Зачем она его дразнит? Чего добивается? Сейчас он слаб – слаб, чего скрывать. Она понимает. Но рано или поздно он соберется. Эту слабость нужно переждать. Слабость пройдет сама по себе, как грипп. Ему станет легче. Он поймет, что нужно делать, – это главное. Пока переждать. Переждать. Понять, что делать дальше. Когда он поймет, что делать, все встанет на свои места.
Бензовоз, звякая свисающей до асфальта цепью, полз впереди. Андрей подрезал его: пусть не болтается посреди дороги. За спиной взвыли тормоза. Кажется, Наташу испугала его выходка. Она замолчала. Может быть, хоть так получится заставить ее молчать.
Шесть лет назад, когда они только поженились, он любил ее подпоить. Зрелище было исключительное. Останавливаясь только для того, чтобы промочить горло и быстренько подвести губы, Наташа о чем-нибудь болтала. Обо всем подряд, несла и с Дону и с моря. Сыпля жестами и сверкая глазами, вскакивала и лопалась перед ним, как салют, – и он, смеясь, просил ее потише, потише, – то струилась гибко и томно, рассуждая, как было бы здорово заработать много денег и путешествовать до самой старости, то скукоживалась, туго собирая подушечки пальцев у самого носа для того только, чтобы продемонстрировать, какой маленькой оказалась гадкая мошка, помешавшая ей выспаться. Слова катились карнавальной канонадой – вдруг обрывались, чтобы какое-нибудь особенное слово, вроде великолепно! или отпад! – оторвавшись от массовки, прошествовало перед слушателем во всем параде.
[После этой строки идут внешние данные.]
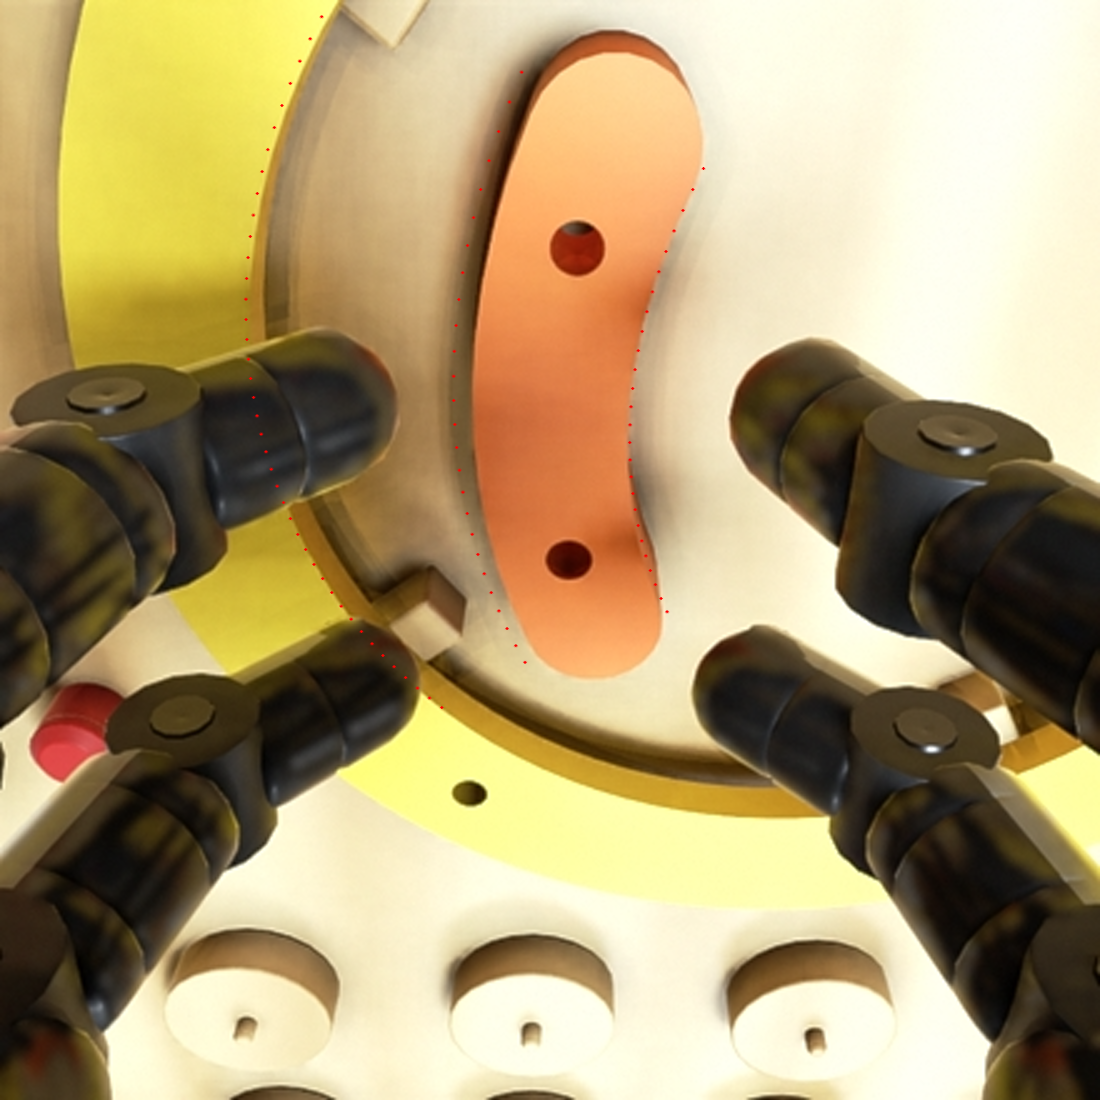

Она успевала перевоплотиться в то, что произносила вот сейчас, сию секунду. И если рассказывала о прекрасных пальмах, что ждут их, глухо гремя листьями, на черно-розовом вечернем берегу, то вытягивалась в струнку и качалась, прикрыв глаза. Она была такая. Искрила.
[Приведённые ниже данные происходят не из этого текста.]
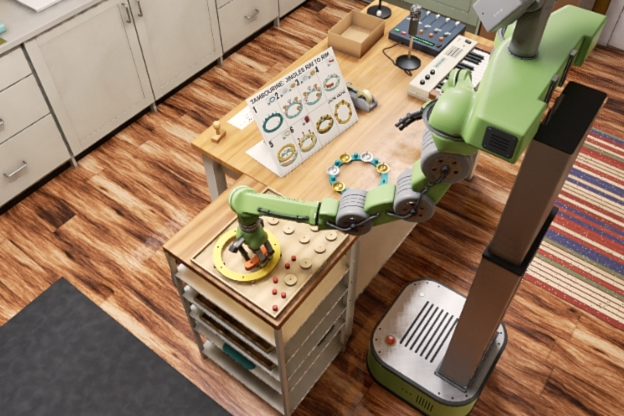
Дождь так и не разразился. Наверное, уже не будет, подумал Андрей.
– Дождя не будет, – сказала она.
Они все время ехали прямо на тучи, но тучи, такие же тяжелые и сплоченные, как на рассвете, отошли к югу, будто гуляли по небу, выбирали место, достаточно унылое для октябрьского дождя.
– Смотри, какие птички, – наклонившись, она ткнула пальцем куда-то в небо, – большие, наверное.
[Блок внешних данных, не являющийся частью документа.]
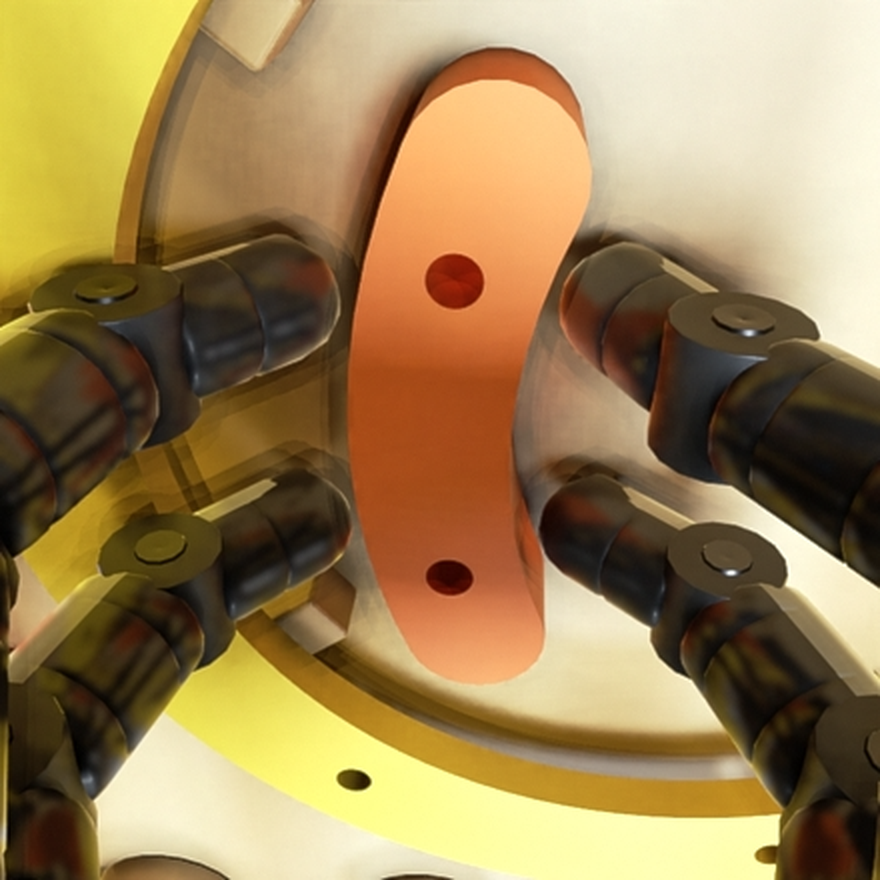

Он машинально наклонился и посмотрел вверх, но тут же вновь уставился на дорогу. Вспарывал взглядом набегающую трассу и затвердевал от подбородка до кончиков ушей. ВКЛЮЧИЛ приемник, но Наташа тут же выключила. Не жалея маникюра, выдрала панель магнитолы и забросила ее на заднее сиденье. Она решила вывести его из себя.